Don't be mean. Rudeness is a vicious cycle, and it has to stop somewhere. Exceptions for things that are funny. Go to the current Competition of the Finest 'Brews! It's a cool place where cool people make cool things.
How I'm posting based on text formatting: Mod Hat Off - Mod Hat Also Off (I'm not a mod)
I was playing a little bit with ChatGPT, when I saw some answers pointing out to some pages from PHB. Is this legal? I guess not. But I suppose WotC is aware of that... or not.
Nobody outside of the folks at OpenAI knows for sure whether any of the D&D books were used to train it. (And even they probably don't know unless they check.)
Whether or not they did, it's definitely absorbed a lot of text about the D&D rules, so you'll get things that look like answers out of it. As you notice in the first one, there's a good chance they'll be sketchy, because the system doesn't understand things, or even know what rules are. You'll often get page references that look right, because there's enough text out there associating the disguise kit with the page number.
Even if the books were used, it can't look things up in them like we can. Their text was used in correlating the relationships between words along many axes, and then discarded. (I think they're starting to let the things go out to the web to find information, so that's less true than it used to be, but it's still not the same.)
Given their extremely indiscriminate approach for collecting text to feed the beast, I'd expect the SRD got absorbed, and the books are pretty likely. (Is that legal? That's a fascinating legal question which isn't going to be answered any time soon, and at great expense.)
Before ChatGPT there was an anecdote used to articulate what machine learning was trying to accomplish, a researcher purportedly told his supervisor, "We're not teaching a computer to play chess, we're teaching it to be a Dungeon Master." Given that, I wouldn't be surprised at all if an SRD made it into early language models (and received updates, I mean computer science and ttrpgs have some significant overlaps on the ol Venn diagram). OpenAI and others have also admitted to "disrupting" copyright in their language model development claiming their conceit of what the AI does transcends the electronic storage boiler plate to most copyright terms. It's "move fast break things" approach where they hope to become instrumental enough to avoid any repercussions or oversight ... like pretty much every other tech innovation of the last 20 years.

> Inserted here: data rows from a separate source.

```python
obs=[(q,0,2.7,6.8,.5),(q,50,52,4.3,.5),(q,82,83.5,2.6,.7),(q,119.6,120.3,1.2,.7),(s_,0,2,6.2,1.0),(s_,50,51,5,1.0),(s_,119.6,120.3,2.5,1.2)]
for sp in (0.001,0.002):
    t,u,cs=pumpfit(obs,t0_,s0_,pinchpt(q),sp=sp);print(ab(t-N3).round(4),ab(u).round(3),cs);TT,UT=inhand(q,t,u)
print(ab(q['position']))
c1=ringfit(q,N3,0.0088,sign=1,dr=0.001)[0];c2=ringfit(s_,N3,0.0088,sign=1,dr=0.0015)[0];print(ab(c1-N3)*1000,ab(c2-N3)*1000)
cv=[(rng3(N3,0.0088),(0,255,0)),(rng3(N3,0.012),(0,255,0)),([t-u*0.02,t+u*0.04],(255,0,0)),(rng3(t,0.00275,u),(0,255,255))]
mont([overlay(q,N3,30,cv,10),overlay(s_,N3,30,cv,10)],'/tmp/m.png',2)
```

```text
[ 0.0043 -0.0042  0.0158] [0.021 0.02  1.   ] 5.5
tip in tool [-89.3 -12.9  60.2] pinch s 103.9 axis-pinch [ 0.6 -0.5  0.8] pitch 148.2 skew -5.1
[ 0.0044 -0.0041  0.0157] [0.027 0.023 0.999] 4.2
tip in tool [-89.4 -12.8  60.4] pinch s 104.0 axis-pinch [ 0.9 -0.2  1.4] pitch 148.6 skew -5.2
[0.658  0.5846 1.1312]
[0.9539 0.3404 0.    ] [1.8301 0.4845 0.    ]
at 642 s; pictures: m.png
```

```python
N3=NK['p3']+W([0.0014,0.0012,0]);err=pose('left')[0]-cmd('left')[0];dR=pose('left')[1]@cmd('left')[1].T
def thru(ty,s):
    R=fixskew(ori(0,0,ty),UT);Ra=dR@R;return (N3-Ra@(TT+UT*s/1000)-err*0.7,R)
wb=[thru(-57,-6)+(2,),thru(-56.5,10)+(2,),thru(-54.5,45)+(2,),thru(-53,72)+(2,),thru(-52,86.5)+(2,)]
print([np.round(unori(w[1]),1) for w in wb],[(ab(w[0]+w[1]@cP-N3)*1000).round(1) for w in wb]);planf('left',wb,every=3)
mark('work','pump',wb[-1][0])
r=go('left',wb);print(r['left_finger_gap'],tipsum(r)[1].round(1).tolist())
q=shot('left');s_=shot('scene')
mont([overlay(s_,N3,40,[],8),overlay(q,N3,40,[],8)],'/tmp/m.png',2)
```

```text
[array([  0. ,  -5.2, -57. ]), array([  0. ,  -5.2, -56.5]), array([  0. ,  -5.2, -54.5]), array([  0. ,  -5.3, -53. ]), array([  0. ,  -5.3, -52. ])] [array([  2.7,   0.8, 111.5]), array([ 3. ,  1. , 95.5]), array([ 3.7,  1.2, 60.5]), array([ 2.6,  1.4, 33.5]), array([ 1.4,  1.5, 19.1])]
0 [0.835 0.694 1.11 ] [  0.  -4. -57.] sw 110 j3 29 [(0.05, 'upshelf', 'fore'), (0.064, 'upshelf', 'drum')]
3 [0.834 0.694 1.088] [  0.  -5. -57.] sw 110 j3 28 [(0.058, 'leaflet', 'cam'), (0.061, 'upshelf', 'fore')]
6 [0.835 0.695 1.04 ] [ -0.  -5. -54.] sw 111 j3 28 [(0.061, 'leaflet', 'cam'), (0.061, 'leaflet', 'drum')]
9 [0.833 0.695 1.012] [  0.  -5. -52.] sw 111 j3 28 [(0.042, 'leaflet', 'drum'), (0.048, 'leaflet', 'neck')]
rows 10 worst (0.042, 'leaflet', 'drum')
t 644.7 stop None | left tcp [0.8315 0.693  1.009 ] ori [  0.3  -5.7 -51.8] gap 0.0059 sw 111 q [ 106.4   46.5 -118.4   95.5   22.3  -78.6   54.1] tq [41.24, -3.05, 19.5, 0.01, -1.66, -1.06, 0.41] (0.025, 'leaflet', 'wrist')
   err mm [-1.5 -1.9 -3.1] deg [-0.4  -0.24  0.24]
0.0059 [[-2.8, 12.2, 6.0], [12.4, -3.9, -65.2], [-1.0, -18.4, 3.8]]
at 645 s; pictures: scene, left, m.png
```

I'm certain it read the OGL, SRD, and Basic Rules here as they are published in public. For the same reason, I don't think ChatGPT scanned the books here on D&D Beyond as that requires ownership to view. If it has the full books in the DB that's because someone scanned them up and pirated on a public URL.
Overall I think the folks behind ChatGPT are trying to shape it into something that respects copyright after the backlash (rightful backlash no less).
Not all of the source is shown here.